Wie intensiv Diskussionen über Feiertage (auch) in der Öffentlichkeit geführt werden können, hat das noch nicht so lange zurückliegende Tauziehen um den Karfreitag gezeigt. Die Position in diesem Buch ist klar: Kollektivvertragliche „Halbfeiertage“ (hier insb angesprochen der 24.12. und der 31.12.) sind an deren Zweck, also der Möglichkeit zur Vornahme religiöser Handlungen, zu messen, sodass die sich daraus allenfalls ergebende Benachteiligung Teilzeitbeschäftigter beim Entgelt sachlich gerechtfertigt ist (S 112 f, Rz 253 ff).
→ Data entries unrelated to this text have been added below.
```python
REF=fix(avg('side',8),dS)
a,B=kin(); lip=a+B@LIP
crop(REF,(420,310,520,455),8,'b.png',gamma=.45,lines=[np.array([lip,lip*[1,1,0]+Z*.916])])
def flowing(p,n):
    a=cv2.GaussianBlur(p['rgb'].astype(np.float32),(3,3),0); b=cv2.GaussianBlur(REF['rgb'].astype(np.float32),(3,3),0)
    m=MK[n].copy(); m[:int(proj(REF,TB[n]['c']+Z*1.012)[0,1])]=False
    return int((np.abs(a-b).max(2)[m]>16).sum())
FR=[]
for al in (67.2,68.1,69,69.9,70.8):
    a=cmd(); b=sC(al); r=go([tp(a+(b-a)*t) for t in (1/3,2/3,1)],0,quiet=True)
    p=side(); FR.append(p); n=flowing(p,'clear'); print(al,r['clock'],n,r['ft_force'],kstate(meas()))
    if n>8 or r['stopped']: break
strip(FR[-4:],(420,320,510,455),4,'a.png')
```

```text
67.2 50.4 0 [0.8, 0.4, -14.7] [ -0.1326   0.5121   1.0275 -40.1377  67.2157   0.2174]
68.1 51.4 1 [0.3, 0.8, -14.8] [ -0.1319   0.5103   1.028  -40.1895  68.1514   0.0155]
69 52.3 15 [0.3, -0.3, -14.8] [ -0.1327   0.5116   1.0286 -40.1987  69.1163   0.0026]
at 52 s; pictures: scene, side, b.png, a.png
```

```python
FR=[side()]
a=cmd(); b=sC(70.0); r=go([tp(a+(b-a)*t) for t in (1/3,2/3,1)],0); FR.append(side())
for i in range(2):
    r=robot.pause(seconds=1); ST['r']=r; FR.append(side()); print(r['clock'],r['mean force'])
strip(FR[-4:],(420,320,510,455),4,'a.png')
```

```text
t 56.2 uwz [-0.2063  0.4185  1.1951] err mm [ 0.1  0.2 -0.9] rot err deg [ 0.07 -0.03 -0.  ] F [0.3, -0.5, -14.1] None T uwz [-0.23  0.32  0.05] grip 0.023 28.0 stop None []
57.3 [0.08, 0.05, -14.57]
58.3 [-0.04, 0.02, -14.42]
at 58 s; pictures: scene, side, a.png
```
Zu den „alten“ Rechtsfragen rund um Aliquotierung von Ansprüchen für den Fall von „Nicht-Leistungszeiten“ gehört die Behandlung von Sonderzahlungen. Diesen ist in den Ausführungen von Hörmann das Kapitel VII, S 115 ff, gewidmet. Im Fokus steht die Bemessung beim Wechsel von Vollzeit auf Teilzeit. Als eines von vielen Themen konnte diesem naturgemäß nicht jener weite Umfang eingeräumt werden, den diese wichtige und immer auch emotionalisierende Thematik vielleicht verdienen würde, stand doch bereits vor Jahrzehnten die Aliquotierungsfrage bei Sonderzahlungen sowohl in der Rsp (vgl nur zB bereits OGH 25.5.1994, 9 ObA 38/94; OGH 16.6.1994, 8 ObA 264-266/94) als auch in der Lehre (vgl nur zB Trost, Anspruch auf Sonderzahlungen in entgeltfreien Zeiten, DRdA 1995, 116 ff; Runggaldier, Anspruch auf anteilige Remuneration doch beschränkbar? RdW 1995, 64 ff; Naderhirn, Anspruch auf Urlaubszuschuss und Weihnachtsremuneration in entgeltfreien Krankenstandszeiten, ZAS 2002, 7 ff; Schindler, Gibt es eine allgemeine, gesetzliche Kürzungsregel für Sonderzahlungen? ZAS 2002, 136 ff) immer schon (auch) im Kontext mit mittelbarer oder gar unmittelbarer Diskriminierung (vgl nur zB § 14 Abs 4 MSchG im Verhältnis zu § 16 AngG; vgl Trost,

). Freilich hätte allein das Themenfeld Sonderzahlungen eine ganze Dissertation füllen können, und es tut also der wissenschaftlichen Gründlichkeit keinen Abbruch, wenn sich der Autor hier nur auf die wesentlichsten literarischen Aussagen aus den seinerzeitigen Diskussionen (wie etwa die in der Tat gewichtige E-Besprechung von Schindler aus 1997) beschränkt.

Inhaltlich bilden den Abschluss die Kapitel über Jubiläumsgeld (Kap VIII, S 131 ff) und Betriebspensionen (Kap IX, S 147 ff).

Die abschließende Quellendokumentation gibt eindrucksvoll Zeugnis von der wissenschaftlichen Gründlichkeit. Rezensionen, deren Inhalt besonderes Gewicht beigemessen wurde, scheinen übrigens auch im Literaturverzeichnis auf. Dies verdient zum besseren Umgang mit jenem deshalb Erwähnung, weil eben dort die Rezension nicht als solche ausgewiesen, sondern wie ein Aufsatz zitiert ist. Noch einmal darf an dieser Stelle die Nützlichkeit des Verzeichnisses der Kollektivverträge (S 181 ff) hervorgehoben werden, und auch das Judikaturregister (S 206 ff) erleichtert in dieser Übersichtlichkeit selbst in Zeiten von „Google und Co“ den Umgang mit der Materie in der Praxis.

Fazit: Gründlich, nützlich, spannend, praktisch... Aber natürlich auch eine Quelle für Diskussionen, weil man immer auch anderer Meinung sein könnte. Kurzum, es zahlt sich jedenfalls aus, dieses Buch zu lesen!